The siege of Corfe Castle
It helped that a sizeable force of royalists was in the neighborhood as well and these came to call on the castle with Sir John even able to visit his wife and children briefly. A few more soldiers were left behind, bringing the total number of defenders up to 80 at most, but soon the situation shifted back to the way it had been before. The castle was still too important to abandon entirely and the rebel forces returned but remained at a distance. This second siege continued and continued for years. For Lady Mary, this was her darkest hour and at the end of 1644 her husband Sir John died at the age of 55, making her son Sir Ralph Bankes and the new lord of the manor. In spite of this heartache, Mary remained just as tenacious as ever and refused to surrender her fortress to the enemies of the King even as another year and another passed by. 1645 came and went and Corfe Castle still stood defiant, defended by Mary Bankes and her gallant little band. The enemy, perhaps remembering the more than a hundred casualties they had suffered trying to storm the place, simply remained at a safe distance to wait their enemy out.

The time for waiting finally ended in 1646. That year a young royalist officer, named Colonel Cromwell no less, managed to slip inside the castle with a small group of soldiers to offer Lady Mary the chance to escape.

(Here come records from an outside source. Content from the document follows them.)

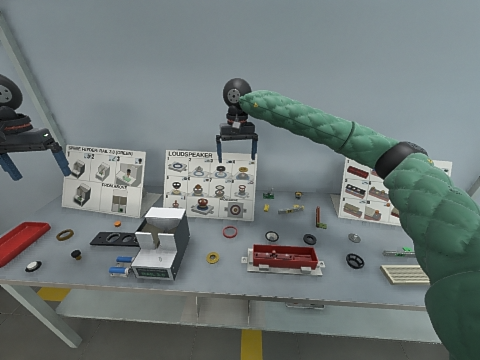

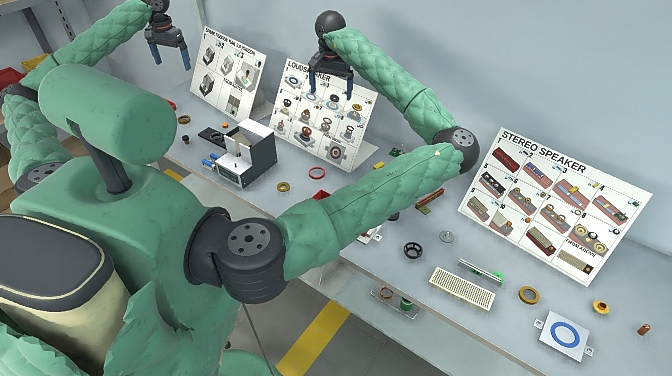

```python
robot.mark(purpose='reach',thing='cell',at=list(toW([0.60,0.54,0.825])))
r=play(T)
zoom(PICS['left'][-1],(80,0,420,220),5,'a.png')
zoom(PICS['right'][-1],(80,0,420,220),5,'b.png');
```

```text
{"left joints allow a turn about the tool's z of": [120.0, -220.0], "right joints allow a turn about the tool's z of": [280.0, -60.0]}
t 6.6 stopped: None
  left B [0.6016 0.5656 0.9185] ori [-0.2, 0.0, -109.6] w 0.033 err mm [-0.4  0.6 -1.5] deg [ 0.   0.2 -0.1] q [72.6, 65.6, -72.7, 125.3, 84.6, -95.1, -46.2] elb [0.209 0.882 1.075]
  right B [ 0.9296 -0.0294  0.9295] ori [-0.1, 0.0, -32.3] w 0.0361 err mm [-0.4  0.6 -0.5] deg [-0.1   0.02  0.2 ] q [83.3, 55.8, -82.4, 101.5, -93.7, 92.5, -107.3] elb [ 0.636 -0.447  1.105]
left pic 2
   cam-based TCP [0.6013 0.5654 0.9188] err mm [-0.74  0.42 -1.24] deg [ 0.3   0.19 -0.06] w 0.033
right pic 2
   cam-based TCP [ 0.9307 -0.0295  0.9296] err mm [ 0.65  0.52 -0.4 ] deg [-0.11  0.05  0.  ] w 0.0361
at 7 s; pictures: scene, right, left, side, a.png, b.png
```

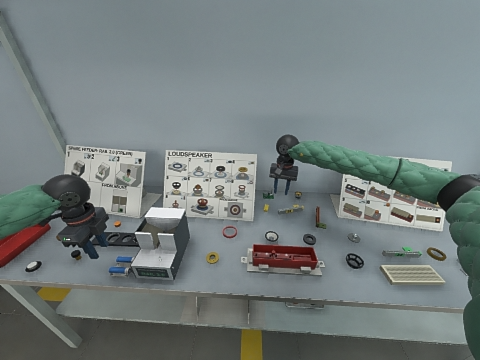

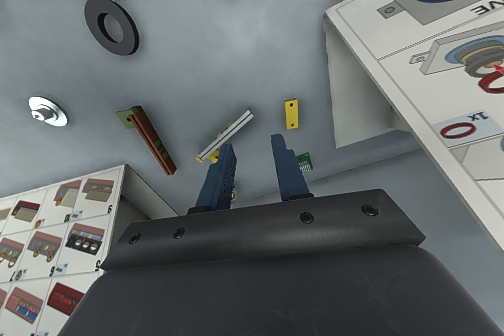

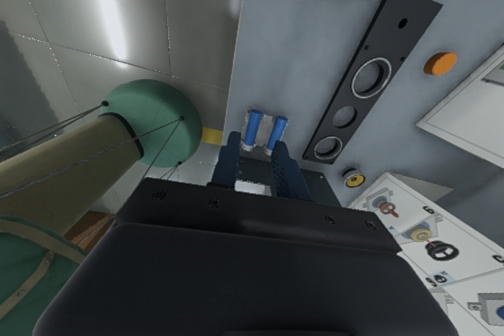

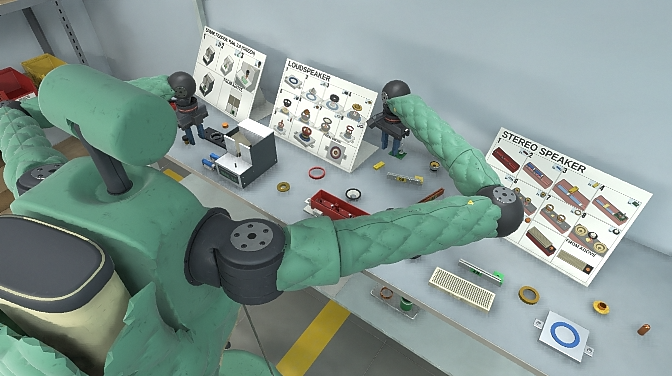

She was grateful for any help of course but refused to abandon her home to the enemy and, after all, she had been holding them off well enough for the past few years. However, this second siege would not go on for much longer, though, among her tiny force of children and scullery maids, it was one of the men of the small group of actual soldiers present who was to doom her little outpost. One of the men with her in the castle, one Lt. Colonel Thomas Pittman, slipped outside the castle walls to the enemy camp and offered to betray his King in exchange for his own safety. He persuaded the garrison commander, Colonel Henry Anketell to go to Somerset for reinforcements but the troops that came were Roundheads with their coats turned inside out. About half made it inside before Anketell suspected something and shut the small sally gate. Unfortunately, enough made it inside to secure key positions and hold them until morning when they were joined by a major Parliamentarian attack.

Modern ruins of Corfe Castle
Lady Mary Bankes, with most of her home overrun by the enemy, finally had no choice but to agree to surrender. Although, she did not do so until having her maids and children throw all the family silverware down a well so that it could not be melted down and used to fund the Parliamentarian cause. She was defiant to the very end. However, even the Roundheads were so impressed by her tenacity in holding off such superior forces for so long that they allowed her to keep the keys to the castle as a mark of respect. Not wishing to ever endure such an ordeal again, the Parliament ordered the castle demolished immediately. Lady Mary, for her part, retired to Eastcourt manor, purchased by her sons Sir Ralph and Jerome and remained there until her death on April 11, 1661. She was an extraordinary woman who earned an honored place in the pages of history for her steadfast and determined defense of her home for the sake of King and Country. Had King Charles I been blessed with a few more people with the courage and tenacity of Mary Bankes, he might just have won the war.